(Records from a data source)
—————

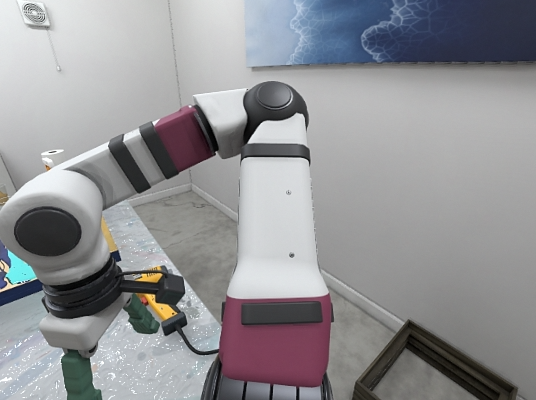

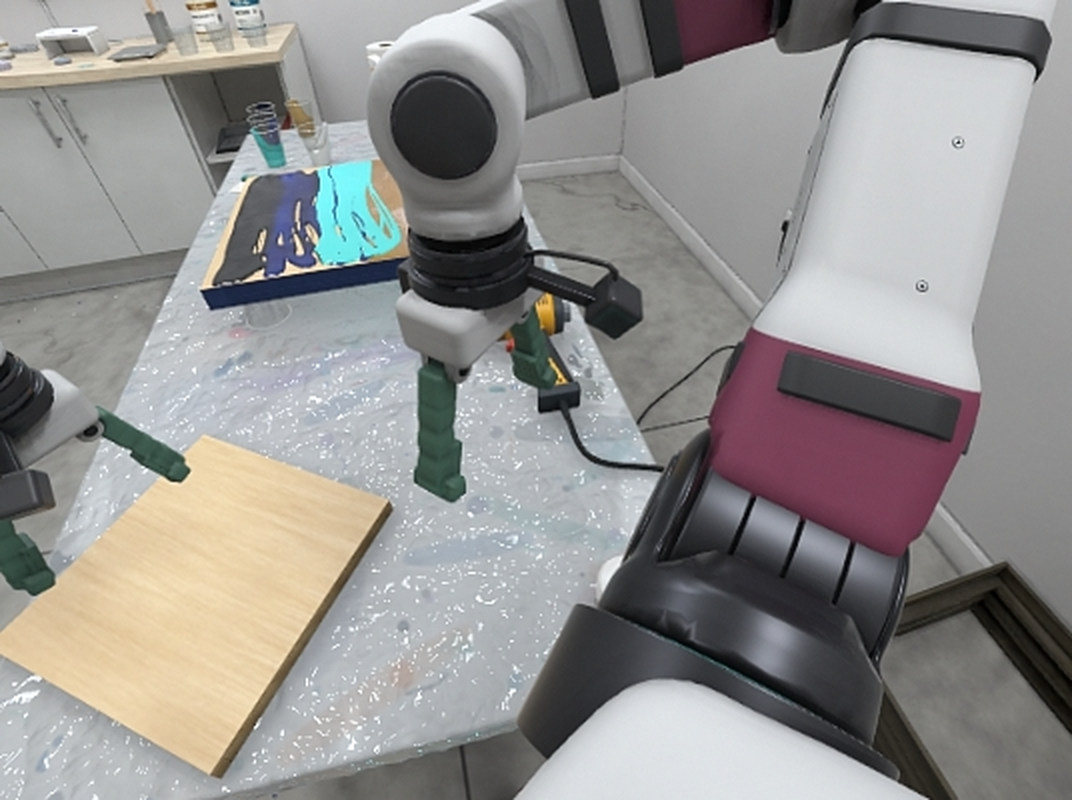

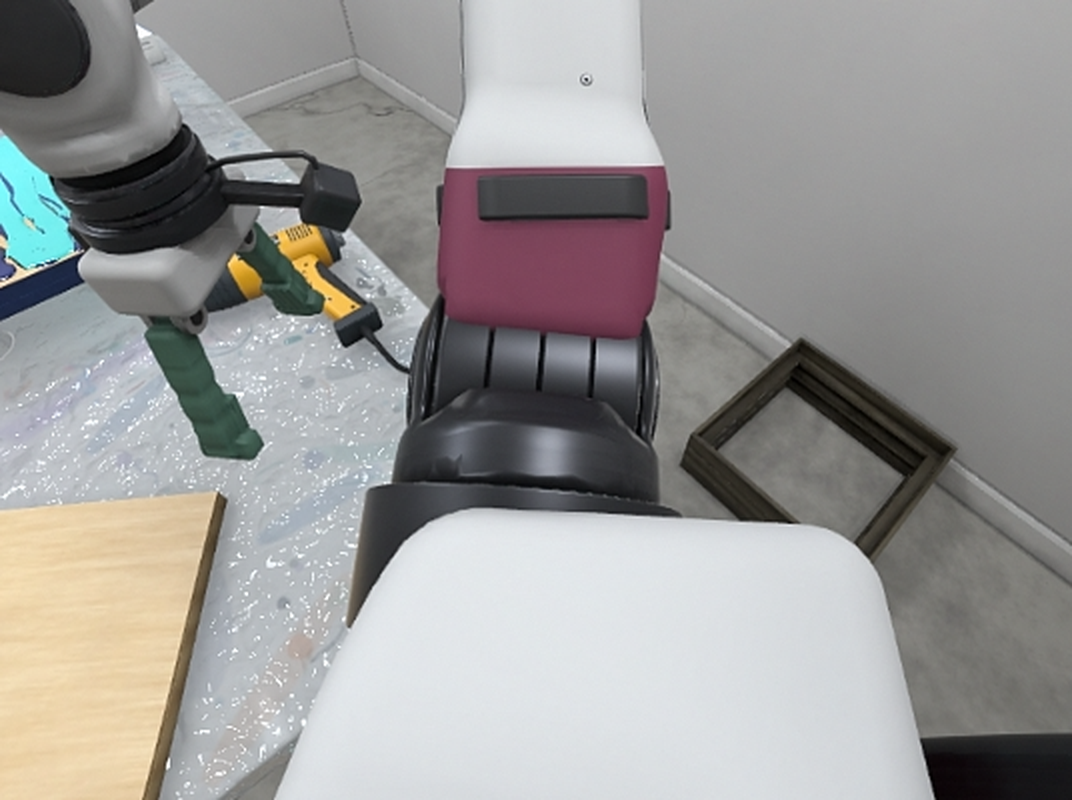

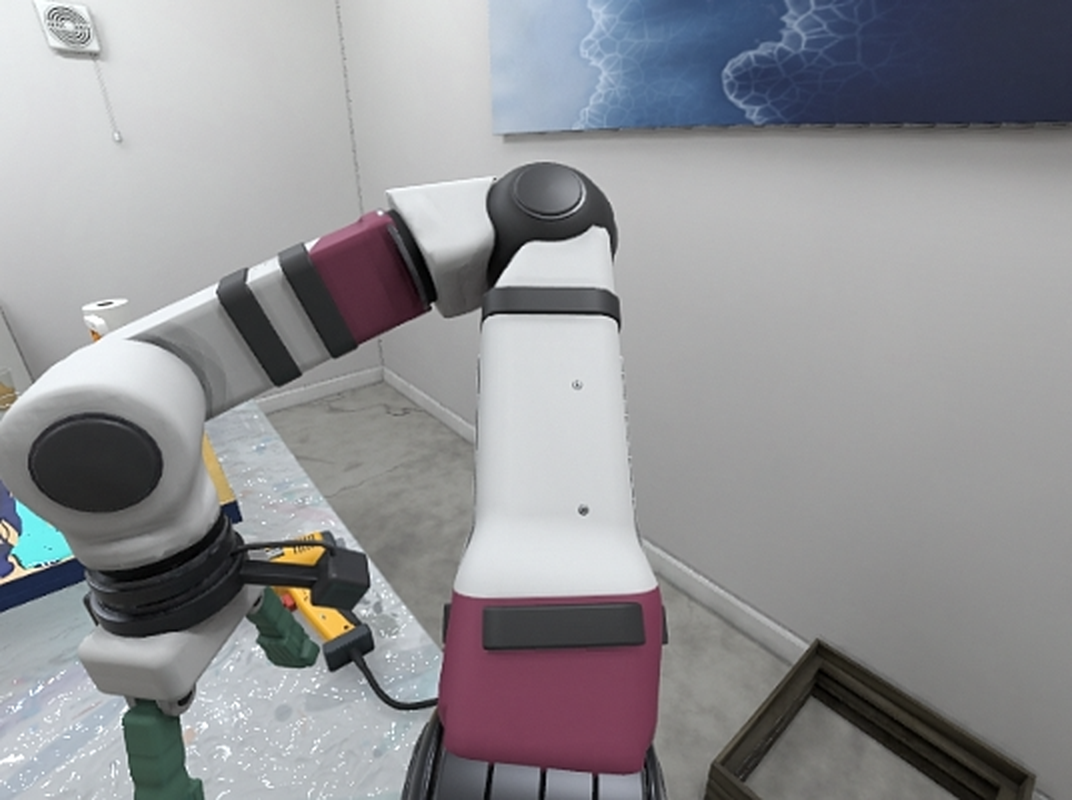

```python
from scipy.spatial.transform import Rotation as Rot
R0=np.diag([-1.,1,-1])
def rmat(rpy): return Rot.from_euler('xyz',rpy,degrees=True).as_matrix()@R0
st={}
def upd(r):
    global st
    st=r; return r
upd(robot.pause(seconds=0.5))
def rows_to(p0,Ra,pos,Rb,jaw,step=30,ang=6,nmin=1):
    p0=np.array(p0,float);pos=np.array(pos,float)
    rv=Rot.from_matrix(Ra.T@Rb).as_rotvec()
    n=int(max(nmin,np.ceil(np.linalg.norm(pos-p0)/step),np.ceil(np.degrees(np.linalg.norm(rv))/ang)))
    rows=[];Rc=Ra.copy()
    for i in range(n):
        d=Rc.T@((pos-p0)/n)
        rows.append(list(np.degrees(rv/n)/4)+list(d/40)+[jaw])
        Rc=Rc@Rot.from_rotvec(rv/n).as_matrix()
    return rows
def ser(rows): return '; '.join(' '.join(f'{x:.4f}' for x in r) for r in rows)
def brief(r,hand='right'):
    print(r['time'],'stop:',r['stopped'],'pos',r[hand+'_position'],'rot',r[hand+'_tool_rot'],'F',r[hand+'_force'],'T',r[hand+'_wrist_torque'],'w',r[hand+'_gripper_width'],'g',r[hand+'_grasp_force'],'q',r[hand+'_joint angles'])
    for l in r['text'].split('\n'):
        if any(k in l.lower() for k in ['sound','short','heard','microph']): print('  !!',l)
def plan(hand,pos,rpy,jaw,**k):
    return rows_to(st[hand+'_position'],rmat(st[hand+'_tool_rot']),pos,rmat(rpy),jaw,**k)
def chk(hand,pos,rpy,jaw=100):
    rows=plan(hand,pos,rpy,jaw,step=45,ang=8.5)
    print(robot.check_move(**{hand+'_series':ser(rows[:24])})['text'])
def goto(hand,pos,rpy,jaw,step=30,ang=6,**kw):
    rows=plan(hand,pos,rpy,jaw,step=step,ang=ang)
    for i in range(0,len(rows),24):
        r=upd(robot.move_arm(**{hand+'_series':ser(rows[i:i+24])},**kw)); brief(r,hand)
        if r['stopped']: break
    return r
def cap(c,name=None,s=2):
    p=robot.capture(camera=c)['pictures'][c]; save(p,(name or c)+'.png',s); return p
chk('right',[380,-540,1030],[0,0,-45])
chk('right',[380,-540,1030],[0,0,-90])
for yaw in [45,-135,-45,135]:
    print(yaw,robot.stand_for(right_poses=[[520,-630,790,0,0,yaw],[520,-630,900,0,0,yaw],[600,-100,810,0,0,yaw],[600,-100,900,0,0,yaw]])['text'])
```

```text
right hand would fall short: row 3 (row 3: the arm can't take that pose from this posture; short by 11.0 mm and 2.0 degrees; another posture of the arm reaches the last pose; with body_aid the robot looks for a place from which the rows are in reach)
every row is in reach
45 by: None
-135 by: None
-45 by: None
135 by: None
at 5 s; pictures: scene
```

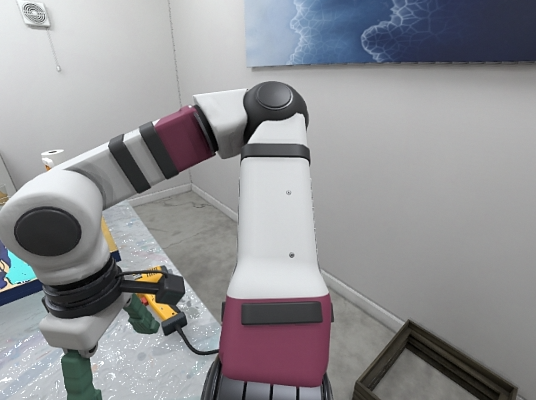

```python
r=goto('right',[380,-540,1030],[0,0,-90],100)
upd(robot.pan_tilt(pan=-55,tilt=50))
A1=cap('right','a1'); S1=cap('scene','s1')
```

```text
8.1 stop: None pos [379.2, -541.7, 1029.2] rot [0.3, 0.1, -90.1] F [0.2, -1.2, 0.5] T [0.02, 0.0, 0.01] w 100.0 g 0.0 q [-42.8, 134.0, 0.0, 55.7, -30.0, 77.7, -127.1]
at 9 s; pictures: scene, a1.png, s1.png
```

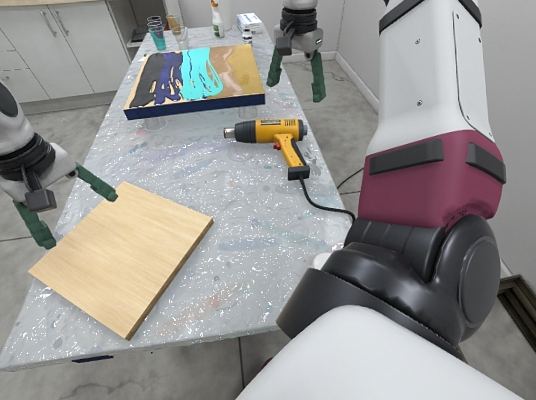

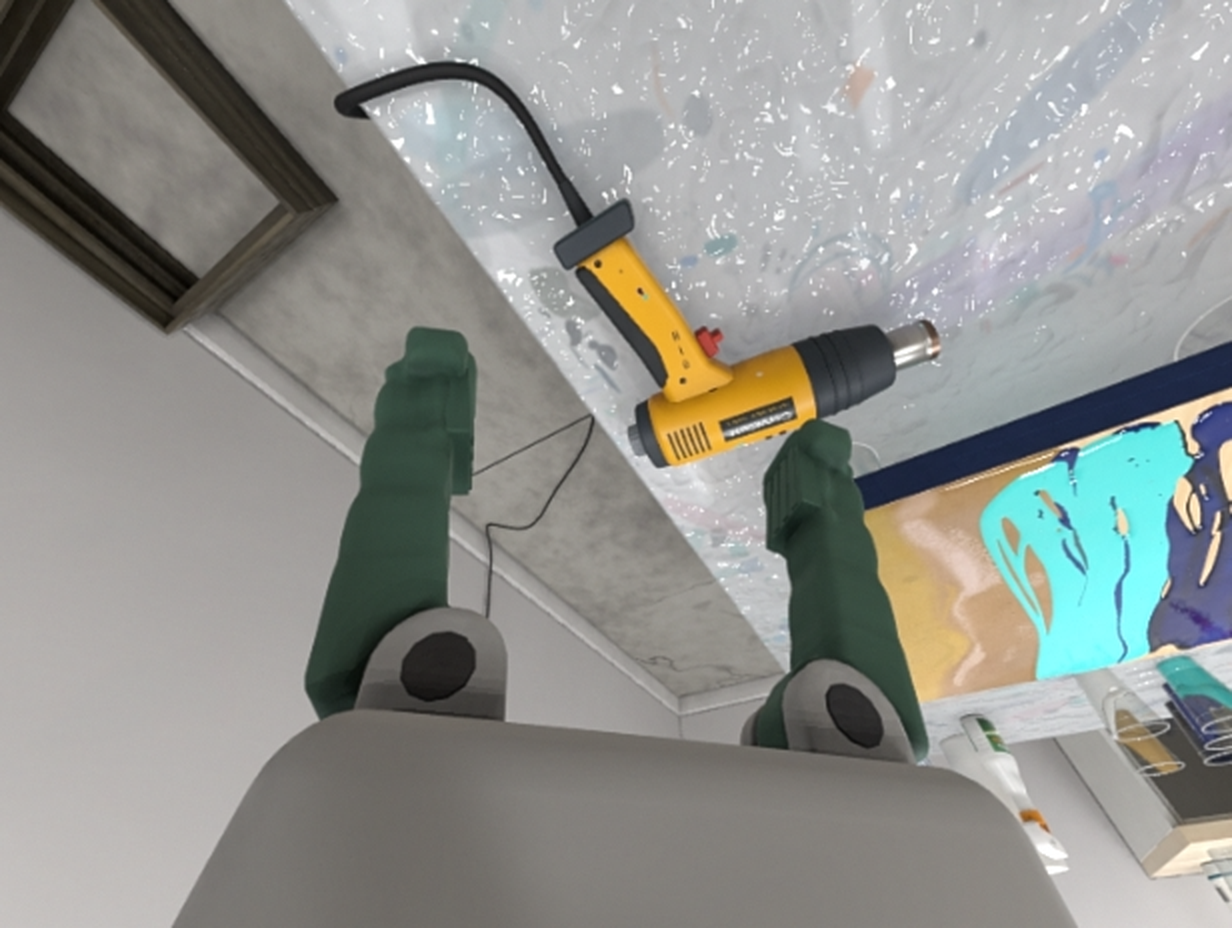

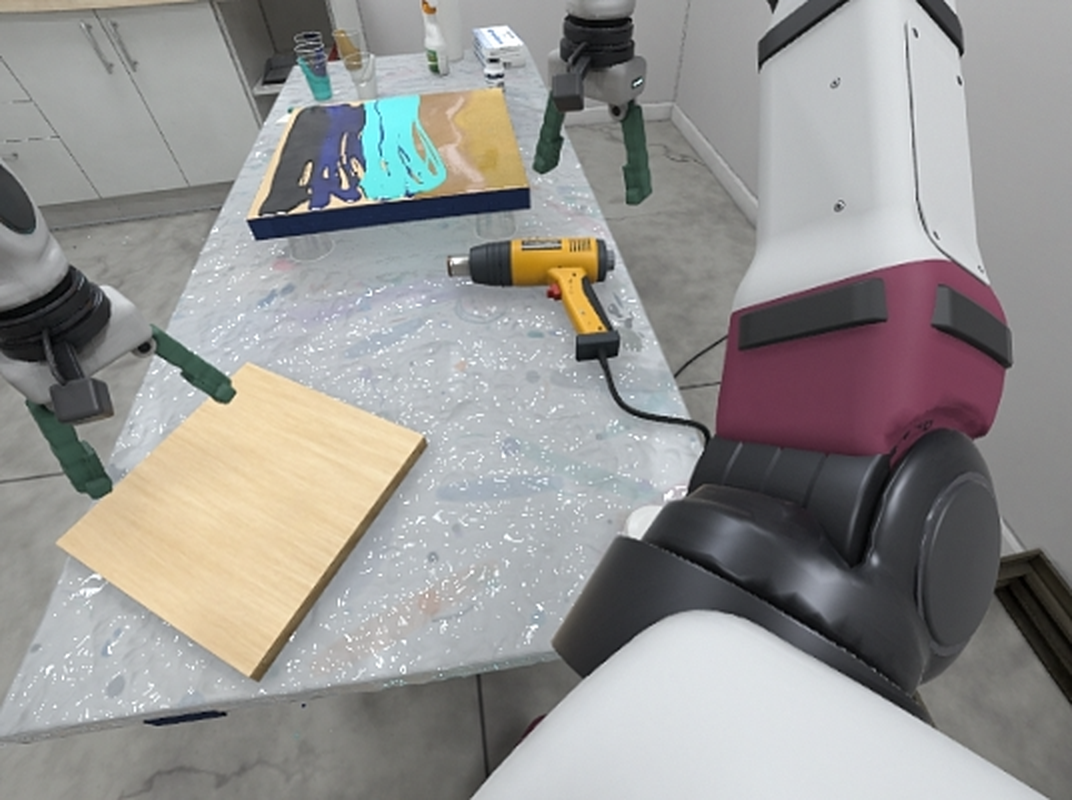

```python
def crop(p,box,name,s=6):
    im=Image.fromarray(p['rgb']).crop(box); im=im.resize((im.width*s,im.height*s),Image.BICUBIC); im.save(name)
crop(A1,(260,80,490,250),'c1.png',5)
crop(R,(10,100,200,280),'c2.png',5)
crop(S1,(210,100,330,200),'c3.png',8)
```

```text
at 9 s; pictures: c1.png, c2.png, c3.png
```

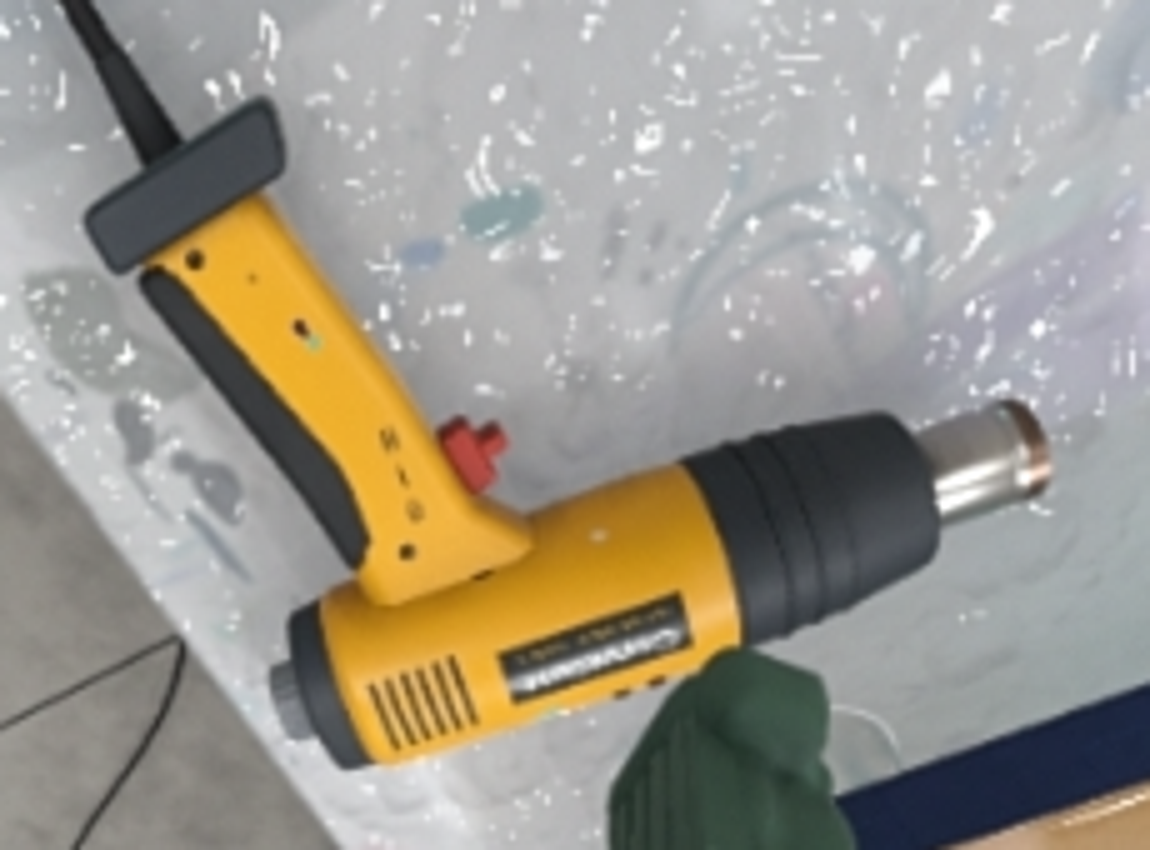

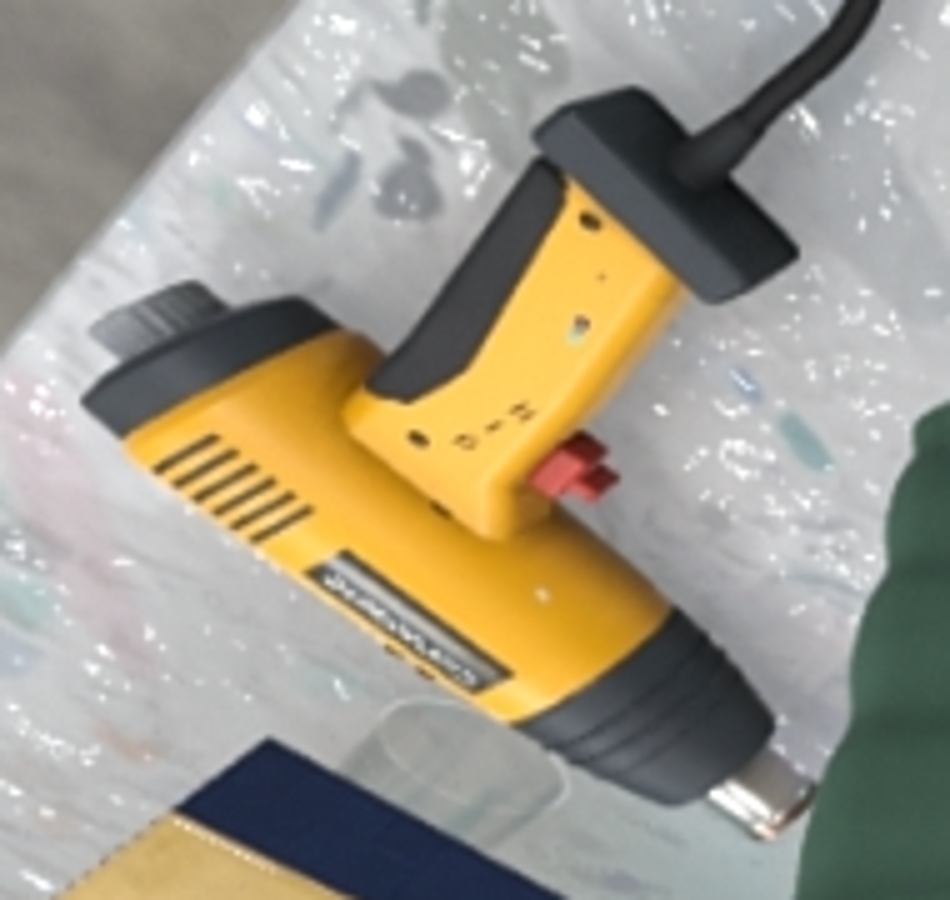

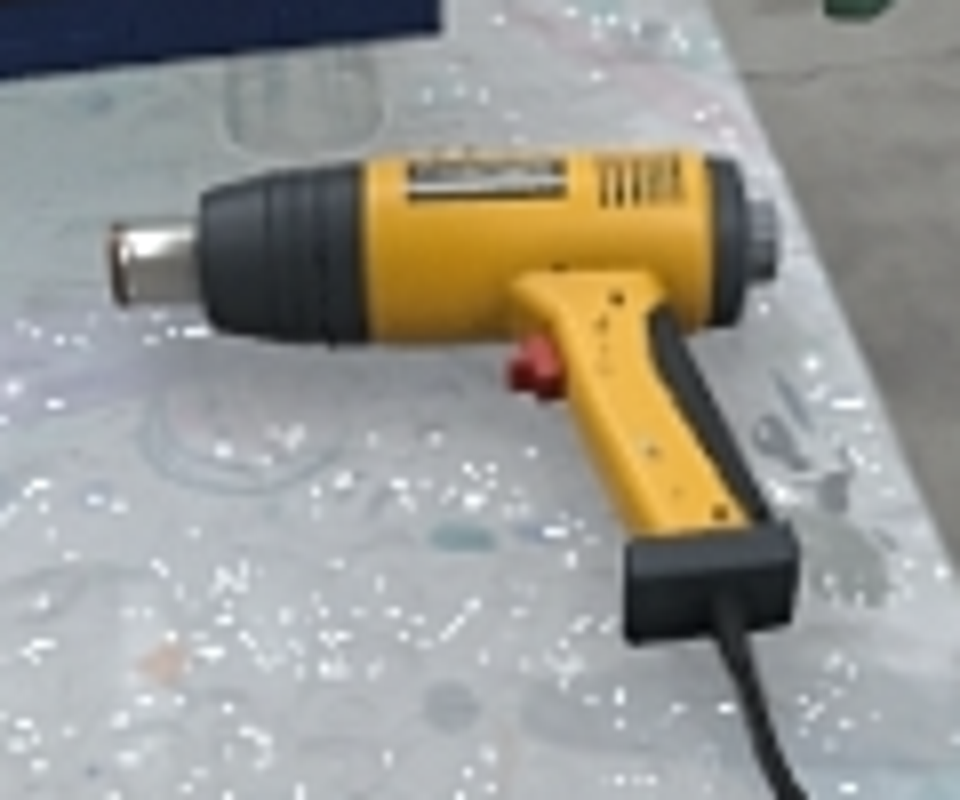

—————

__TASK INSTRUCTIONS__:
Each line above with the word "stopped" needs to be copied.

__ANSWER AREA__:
    print(r['time'],'stop:',r['stopped'],'pos',r[hand+'_position'],'rot',r[hand+'_tool_rot'],'F',r[hand+'_force'],'T',r[hand+'_wrist_torque'],'w',r[hand+'_gripper_width'],'g',r[hand+'_grasp_force'],'q',r[hand+'_joint angles'])
        if r['stopped']: break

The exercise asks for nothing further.